The Memory

Fionn Tierney

The Memory by Fionn Tierney

It was early spring, the tulips had just begun to bloom and the whole garden was so vibrant, that sometimes Henry liked to come out to the yard to journal. As he followed the stones, he began to enter the gated garden. Stepping into the garden he examines each flower before sitting down, slowly taking a deep breath for every flower he sees. One of his favorite things about coming to the garden was when he opens the gate, butterflies that were in the bushes that had begun to grow over the bronze fence fly into the air in different directions. As he begins to reach the bench, he readjusts his woven mesh bag and places his bag in the grass patch next to the bench. He steps over a few yards and sits on the garden bench and began to journal and reflect, today’s prompt assigned by his therapist was “What memory haunts you? Write about one memory and how you put it to rest.”  

As his shaky hand writes down the first few words of the prompt, he softly lets out a cry, as his unsteady hand then drops his pen. Taking in another deep breath, the emotional toll the writing sits upon him and starts to sink into sits in his soul. He attempts to realign his thoughts; yet all he could think about is the passing time, and the sound of the old grandfather clock returns to him. His tears had dried, he had begun to take his pen off the garden floor and began to write again. This time being more truthful.  
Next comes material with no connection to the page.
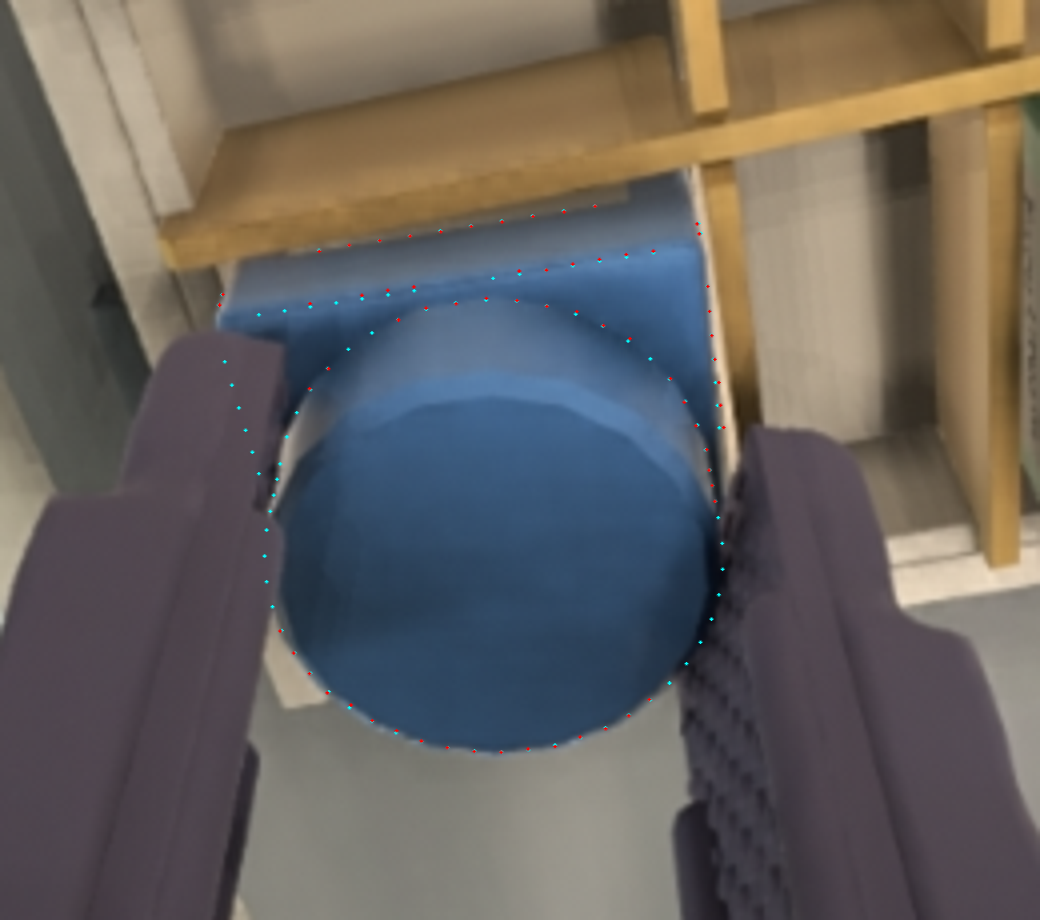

Taking a deep breath he begins to reminise about a time in his early teen years, and he writes about the rolling fields in the Colorado valley that had seemed to have gone on forever, and the lush green forestry form the porch and he begins to write,  

 

 “I had spent every day of the summer doing nothing but staring at the hills on his rocking chair that was perfectly placed on his porch. After, I had spent the summer with my grandparents. I began to reminisce on his summer, a sort of melancholy and sadness washed over me. I watched the clouds slowly float across the sky dancing into new shapes. I began to think that he knew too much. I told my grandfather he would not tell anyone the things he learned after staying at the cabin for the summer. He began to regret this newfound information he knew; it was not right to keep such a thing quiet, but he knew it was better for the family. Abruptly behind me from inside the screen door, I heard a sharp, loud, and short strike of a grandfather clock. I cried softly trying to hide it from my grandparents inside. I had twenty minutes left before I would get picked up and go home and decide if he should tell his parents when they arrived this new secret. Time had seemed to pass, seemed to pass slowly, and felt as if it would never end. As these minutes slowly ticked away it felt like slow daggers stabbed my heart. As every minute ticked away, a large wave of remorse washed away at him. It has become too late to tell anyone it already what had been done. From a distance, a soft rumble shook my chair. The hum of the engine had gradually gotten louder. A small silver broken-down car had slowly been making its way up the driveway as it cut through the once beautiful hills that he had looked out upon. It was too late to tell, too late to fix things. In terms of putting this memory to rest, at this point I cannot.

It was right after my return to my parents that pushed me to go me to get help from professionals.”

 

“During this process, it had lead me to be diagnosed. The burden of secrets that my dying grandparents had told me left me at a crossroads. A crossroads I am still stuck at. It was not normal for a young child to look at such terror in the face and turn a blind eye. This burden has caused me to have an immense amount of anxiety, it was unhealthy, unnatural. It caused me to think so heavily before speaking, about how I word my sentences. They were so carefully planned that it seemed almost psychotic to some, but to me, it was my safety net. That was the first reason my parents called the doctors. In my head was a clock, and every second it would tick softly and would not shut off, to me it was loud and blaring tick of a grandfather clock. As time passed in the day, this clock always got louder and as the minute’s hours ticked by, I often tried my best to mute the noise. I attempted to do other tasks and activities, like journaling prompts given by the unhelpful professionals. However, these noises caused me to become hyper aware of my actions and my words and would cause an immense amount stress however often talking about it made the noises louder.”

 

 

“In my mind, a man is not who is on the outside, but however it is his desires, character, and integrity. To me keeping this secret is the highest honor, and even if no one knew it, it shows character. This secret and burden, given to me by my grandparents frustrated me, so much, that it led me here. It led me to become so sensitive to this secret that it left me here. which only broke my mother’s heart more.  

To others I am ill, sick, unwell. Although is it my fault for protecting such a secret? It is not sick.